Many have seen implications for the underlying legal structure and practice of American philanthropy in the Tax Cuts and Jobs Act (TCJA) of 2017’s excise tax on the investment income of certain elite college and university endowments. The 1.4% tax is imposed on private universities whose student bodies are majority U.S. citizens, where more than 500 students are tuition-paying, and where total assets exceed $500,000 per student.

As University of Kentucky law professor Jennifer Bird-Pollan starkly asked in a Pepperdine Law Review article earlier this year, “Why are we focused only on universities?”

If and when any of the more-aggressive proposals to reform treatment of other tax-exempt endowments—potentially including those of huge, equally elite private foundations—take legislative form, we now have another implication to draw.

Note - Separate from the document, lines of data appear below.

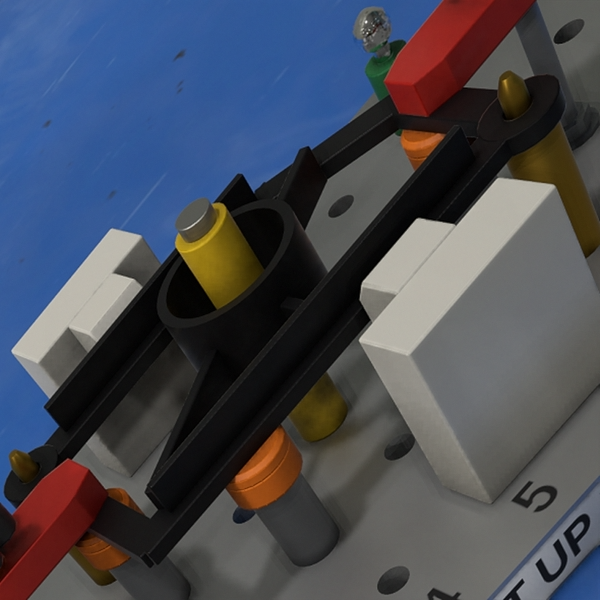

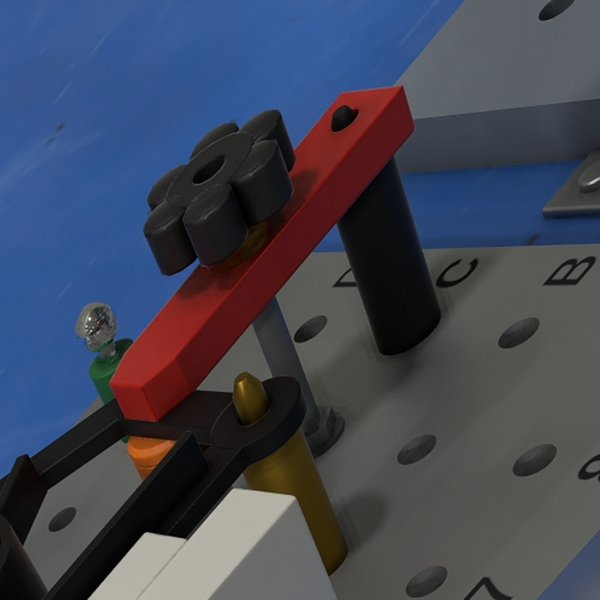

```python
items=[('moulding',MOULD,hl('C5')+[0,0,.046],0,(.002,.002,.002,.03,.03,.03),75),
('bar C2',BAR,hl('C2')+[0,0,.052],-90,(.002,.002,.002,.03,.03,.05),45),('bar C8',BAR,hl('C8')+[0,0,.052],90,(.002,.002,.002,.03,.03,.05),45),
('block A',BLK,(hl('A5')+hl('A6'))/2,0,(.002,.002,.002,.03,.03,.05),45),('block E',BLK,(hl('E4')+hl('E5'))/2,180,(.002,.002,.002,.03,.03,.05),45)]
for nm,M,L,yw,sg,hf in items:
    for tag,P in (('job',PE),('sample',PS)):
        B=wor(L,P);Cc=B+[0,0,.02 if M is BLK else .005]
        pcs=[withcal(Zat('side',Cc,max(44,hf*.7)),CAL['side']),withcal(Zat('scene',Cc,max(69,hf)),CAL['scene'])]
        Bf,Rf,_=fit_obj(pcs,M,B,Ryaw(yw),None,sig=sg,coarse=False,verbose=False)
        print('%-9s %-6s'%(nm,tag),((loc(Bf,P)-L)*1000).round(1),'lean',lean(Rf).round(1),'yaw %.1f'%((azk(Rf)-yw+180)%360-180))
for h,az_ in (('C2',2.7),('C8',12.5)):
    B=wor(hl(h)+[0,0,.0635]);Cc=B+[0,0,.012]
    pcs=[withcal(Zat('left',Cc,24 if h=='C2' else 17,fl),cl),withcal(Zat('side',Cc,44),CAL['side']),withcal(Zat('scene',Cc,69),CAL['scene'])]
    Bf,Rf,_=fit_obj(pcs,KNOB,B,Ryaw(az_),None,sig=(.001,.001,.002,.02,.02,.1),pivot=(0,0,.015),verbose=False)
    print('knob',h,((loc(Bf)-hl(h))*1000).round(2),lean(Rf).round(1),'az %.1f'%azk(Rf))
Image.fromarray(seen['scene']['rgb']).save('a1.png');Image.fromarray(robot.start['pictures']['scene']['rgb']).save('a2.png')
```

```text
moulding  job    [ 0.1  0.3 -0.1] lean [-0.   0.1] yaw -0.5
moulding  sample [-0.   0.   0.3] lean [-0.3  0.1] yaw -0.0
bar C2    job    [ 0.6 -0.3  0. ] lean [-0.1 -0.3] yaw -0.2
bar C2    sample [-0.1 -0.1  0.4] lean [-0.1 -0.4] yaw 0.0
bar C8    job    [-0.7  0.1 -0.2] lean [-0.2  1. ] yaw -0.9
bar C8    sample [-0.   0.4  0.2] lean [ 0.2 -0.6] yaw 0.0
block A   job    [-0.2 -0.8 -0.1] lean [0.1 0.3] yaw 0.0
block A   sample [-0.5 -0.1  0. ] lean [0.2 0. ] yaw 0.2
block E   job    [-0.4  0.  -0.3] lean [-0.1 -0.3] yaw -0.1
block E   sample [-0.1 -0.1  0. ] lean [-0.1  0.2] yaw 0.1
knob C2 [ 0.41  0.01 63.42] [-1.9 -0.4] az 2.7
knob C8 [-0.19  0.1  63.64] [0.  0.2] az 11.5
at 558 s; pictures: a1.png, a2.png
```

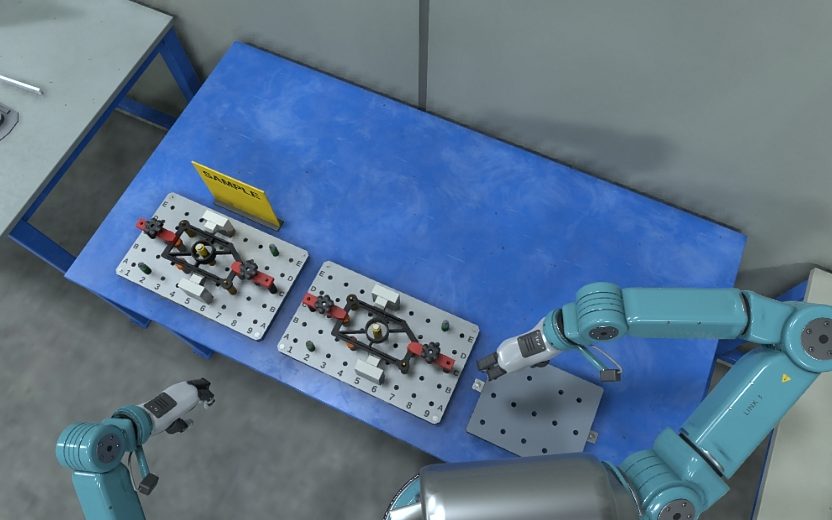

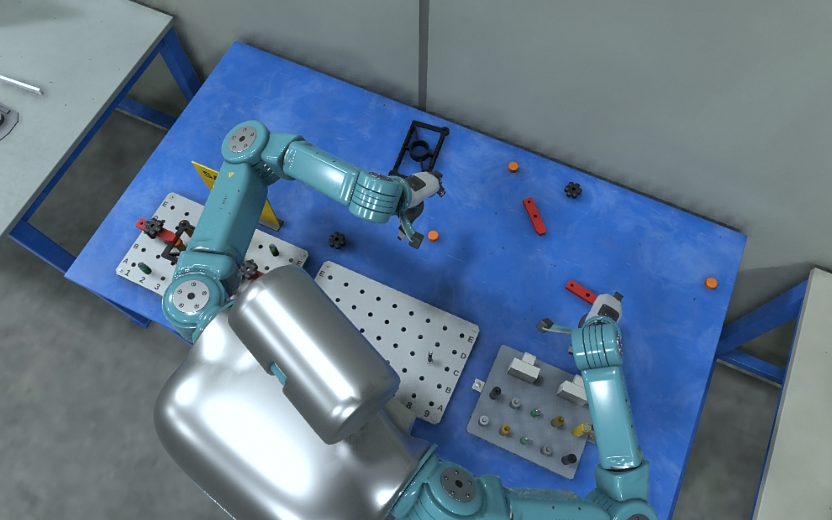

Pursuant to a bill released late last week by U.S. House Ways & Means Committee, the TCJA’s excise tax on elite higher-education endowments would be seriously reduced. Specifically, as reported by Bloomberg’s Janet Lorin, a provision in the bill would lower the tax “through a calculation that weighs revenues from undergraduate tuition and fees against undergraduate financial aid.”

Lorin notes that the “Democrats’ proposal comes at an awkward time as colleges prepare to announce their investment returns over the coming months.” During fiscal-year 2021, higher-ed endowments over $500 million gained a median of 34%.

Some policymakers—enchanted with wealth like this and that which they think or hope it can do—will quietly and patiently persist in trying to protect it against any threat to the power it’s seen as “purchasing,” even though it’s largely merely continuously invested and unspent.